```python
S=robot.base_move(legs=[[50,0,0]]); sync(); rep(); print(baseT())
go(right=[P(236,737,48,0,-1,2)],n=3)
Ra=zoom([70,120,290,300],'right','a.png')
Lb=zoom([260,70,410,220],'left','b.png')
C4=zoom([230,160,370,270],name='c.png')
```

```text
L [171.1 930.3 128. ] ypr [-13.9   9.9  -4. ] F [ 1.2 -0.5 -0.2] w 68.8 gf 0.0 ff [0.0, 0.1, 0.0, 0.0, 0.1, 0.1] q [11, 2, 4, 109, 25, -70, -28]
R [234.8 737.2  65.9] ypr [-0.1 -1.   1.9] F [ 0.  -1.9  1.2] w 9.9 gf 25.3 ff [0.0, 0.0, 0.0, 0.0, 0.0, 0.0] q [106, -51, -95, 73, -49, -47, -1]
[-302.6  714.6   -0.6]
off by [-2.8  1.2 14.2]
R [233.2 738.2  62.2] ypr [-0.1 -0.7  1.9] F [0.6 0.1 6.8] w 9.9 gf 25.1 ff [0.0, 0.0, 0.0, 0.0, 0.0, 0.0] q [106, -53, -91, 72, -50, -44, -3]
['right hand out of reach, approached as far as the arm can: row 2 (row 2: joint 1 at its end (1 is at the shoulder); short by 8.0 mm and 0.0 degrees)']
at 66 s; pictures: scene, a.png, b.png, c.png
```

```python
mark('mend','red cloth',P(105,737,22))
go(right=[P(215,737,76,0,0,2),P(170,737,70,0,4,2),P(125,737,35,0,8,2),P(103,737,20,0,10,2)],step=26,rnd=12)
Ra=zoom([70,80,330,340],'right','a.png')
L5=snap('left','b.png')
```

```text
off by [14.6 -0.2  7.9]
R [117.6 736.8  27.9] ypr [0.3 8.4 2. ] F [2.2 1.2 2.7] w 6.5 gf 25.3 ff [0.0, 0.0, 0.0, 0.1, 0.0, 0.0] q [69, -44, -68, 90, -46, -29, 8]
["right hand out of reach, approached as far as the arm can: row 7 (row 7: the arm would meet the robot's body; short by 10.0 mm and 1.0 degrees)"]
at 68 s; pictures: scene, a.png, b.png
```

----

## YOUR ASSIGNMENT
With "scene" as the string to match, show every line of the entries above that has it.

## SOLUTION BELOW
at 66 s; pictures: scene, a.png, b.png, c.png
at 68 s; pictures: scene, a.png, b.png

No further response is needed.